Credits: NASA/Ames Research Center/Dominic Hart

In addition to the experiments, the spacecraft will also be bringing equipment from the ISS back to Earth. These include a cold stowage unit, a component for the treadmill that astronauts use onboard the ISS to exercise and a valve for the station's Carbon Dixoide removal system. Prior to the Dragon's undocking today, astronauts spent most of the weekend preparing the capsule for its maiden departure from the station, with NASA astronaut Victor Glover responsible for monitoring today's departure.

Following today's splashdown, SpaceX's next mission to the ISS will not be the CRS-23 mission. Instead,  it will be the Crew-2 mission, which will mark the second operational crewed flight from U.S. soil to the ISS since the Space Shuttle was decommissioned. NASA and SpaceX made history last year when astronauts Robert Behnken and Douglas Hurley took to the skies as part of the DM-2 mission.

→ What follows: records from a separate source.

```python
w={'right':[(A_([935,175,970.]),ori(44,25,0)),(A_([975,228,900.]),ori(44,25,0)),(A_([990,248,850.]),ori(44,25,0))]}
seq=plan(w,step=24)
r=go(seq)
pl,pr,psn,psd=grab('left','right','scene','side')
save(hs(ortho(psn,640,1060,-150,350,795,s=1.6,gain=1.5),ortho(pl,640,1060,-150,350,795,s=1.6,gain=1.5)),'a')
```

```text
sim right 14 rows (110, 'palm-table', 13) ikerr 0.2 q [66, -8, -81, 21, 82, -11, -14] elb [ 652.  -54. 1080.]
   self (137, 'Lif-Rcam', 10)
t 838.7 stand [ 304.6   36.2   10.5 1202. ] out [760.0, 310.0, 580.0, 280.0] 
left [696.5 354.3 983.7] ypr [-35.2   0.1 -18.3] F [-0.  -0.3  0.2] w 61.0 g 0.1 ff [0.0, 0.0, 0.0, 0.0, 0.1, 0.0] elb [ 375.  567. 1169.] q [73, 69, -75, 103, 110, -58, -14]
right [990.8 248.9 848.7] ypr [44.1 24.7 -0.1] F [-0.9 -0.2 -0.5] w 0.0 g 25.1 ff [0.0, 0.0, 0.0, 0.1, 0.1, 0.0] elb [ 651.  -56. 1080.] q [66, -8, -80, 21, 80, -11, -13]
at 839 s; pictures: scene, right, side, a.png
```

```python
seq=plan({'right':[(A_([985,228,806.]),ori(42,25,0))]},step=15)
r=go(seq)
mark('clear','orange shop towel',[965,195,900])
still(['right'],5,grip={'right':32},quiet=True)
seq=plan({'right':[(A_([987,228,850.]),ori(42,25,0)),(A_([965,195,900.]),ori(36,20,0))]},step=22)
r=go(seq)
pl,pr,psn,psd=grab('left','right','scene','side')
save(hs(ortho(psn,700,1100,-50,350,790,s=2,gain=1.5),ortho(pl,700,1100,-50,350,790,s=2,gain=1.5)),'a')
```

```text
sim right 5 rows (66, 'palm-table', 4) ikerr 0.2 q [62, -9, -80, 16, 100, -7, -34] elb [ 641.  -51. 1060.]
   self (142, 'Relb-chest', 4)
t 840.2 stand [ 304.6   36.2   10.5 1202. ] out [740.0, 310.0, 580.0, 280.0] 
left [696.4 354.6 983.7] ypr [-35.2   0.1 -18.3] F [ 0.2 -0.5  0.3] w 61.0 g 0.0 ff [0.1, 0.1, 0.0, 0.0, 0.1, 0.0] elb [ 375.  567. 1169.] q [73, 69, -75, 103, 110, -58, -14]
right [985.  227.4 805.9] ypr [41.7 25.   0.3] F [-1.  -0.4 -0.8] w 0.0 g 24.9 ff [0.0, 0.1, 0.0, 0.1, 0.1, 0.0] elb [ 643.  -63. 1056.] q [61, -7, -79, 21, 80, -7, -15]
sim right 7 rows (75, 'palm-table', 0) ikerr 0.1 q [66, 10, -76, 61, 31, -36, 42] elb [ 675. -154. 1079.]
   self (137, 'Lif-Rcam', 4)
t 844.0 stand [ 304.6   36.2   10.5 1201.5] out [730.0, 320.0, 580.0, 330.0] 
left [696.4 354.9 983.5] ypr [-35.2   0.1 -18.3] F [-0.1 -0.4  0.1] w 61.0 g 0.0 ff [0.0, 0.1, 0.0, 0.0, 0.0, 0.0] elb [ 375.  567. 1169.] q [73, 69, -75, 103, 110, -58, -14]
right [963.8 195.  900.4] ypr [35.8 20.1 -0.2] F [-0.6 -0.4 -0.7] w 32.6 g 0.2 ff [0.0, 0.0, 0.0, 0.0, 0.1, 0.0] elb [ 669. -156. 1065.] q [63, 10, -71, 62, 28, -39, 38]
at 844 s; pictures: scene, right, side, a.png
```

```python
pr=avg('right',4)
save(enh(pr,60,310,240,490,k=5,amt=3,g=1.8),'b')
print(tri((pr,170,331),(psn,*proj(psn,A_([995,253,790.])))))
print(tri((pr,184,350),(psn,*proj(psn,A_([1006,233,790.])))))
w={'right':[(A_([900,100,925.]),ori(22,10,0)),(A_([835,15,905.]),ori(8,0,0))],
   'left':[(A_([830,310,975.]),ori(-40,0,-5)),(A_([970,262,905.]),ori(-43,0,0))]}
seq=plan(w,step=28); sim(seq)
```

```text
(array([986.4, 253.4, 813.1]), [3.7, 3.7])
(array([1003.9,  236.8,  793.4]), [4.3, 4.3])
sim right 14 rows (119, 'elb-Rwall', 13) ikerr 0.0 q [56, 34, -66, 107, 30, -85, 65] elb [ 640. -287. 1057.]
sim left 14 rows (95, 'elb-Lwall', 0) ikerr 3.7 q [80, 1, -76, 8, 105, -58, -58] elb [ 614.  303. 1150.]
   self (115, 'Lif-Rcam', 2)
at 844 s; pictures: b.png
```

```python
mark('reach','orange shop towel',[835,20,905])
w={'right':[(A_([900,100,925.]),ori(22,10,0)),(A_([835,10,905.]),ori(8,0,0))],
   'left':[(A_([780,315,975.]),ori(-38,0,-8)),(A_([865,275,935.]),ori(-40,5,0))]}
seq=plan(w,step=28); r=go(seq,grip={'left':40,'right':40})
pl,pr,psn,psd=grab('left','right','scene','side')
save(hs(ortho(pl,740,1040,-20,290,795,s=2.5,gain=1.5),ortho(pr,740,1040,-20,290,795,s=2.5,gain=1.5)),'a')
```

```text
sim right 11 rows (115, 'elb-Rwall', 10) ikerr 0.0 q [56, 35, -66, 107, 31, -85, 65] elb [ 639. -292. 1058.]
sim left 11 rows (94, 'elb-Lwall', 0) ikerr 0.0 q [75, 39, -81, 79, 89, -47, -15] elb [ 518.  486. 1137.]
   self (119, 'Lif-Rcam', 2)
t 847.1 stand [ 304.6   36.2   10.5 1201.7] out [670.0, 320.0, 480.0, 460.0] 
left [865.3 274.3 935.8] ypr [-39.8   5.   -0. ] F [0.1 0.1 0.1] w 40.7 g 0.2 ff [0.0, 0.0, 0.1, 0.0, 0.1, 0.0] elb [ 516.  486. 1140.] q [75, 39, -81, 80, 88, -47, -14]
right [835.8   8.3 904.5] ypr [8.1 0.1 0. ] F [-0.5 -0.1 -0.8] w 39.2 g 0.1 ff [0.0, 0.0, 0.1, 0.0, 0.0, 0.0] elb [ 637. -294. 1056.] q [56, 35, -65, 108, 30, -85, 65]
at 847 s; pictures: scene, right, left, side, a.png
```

This mission was intended to test the Crew Dragon before NASA's official certification for the vehicle. Following this certification, the Crew-1 mission took NASA astronauts Victor Glover, Shannon Walker and Michael Hopkins and Japan Aerospace Exploration Agency (JAXA) astronaut Soichi Noguchi to the ISS, where the astronauts are currently spending their time. As part of their activities onboard the orbiting space laboratory, astronauts Glover and Hopkins are expected to make two spacewalks later this month. These are scheduled for January 19th and January 25th, with Hopkins, who has performed two spacewalks before being the experienced crew member, and Glover, whose first flight was on the Crew-1 mission following his lead.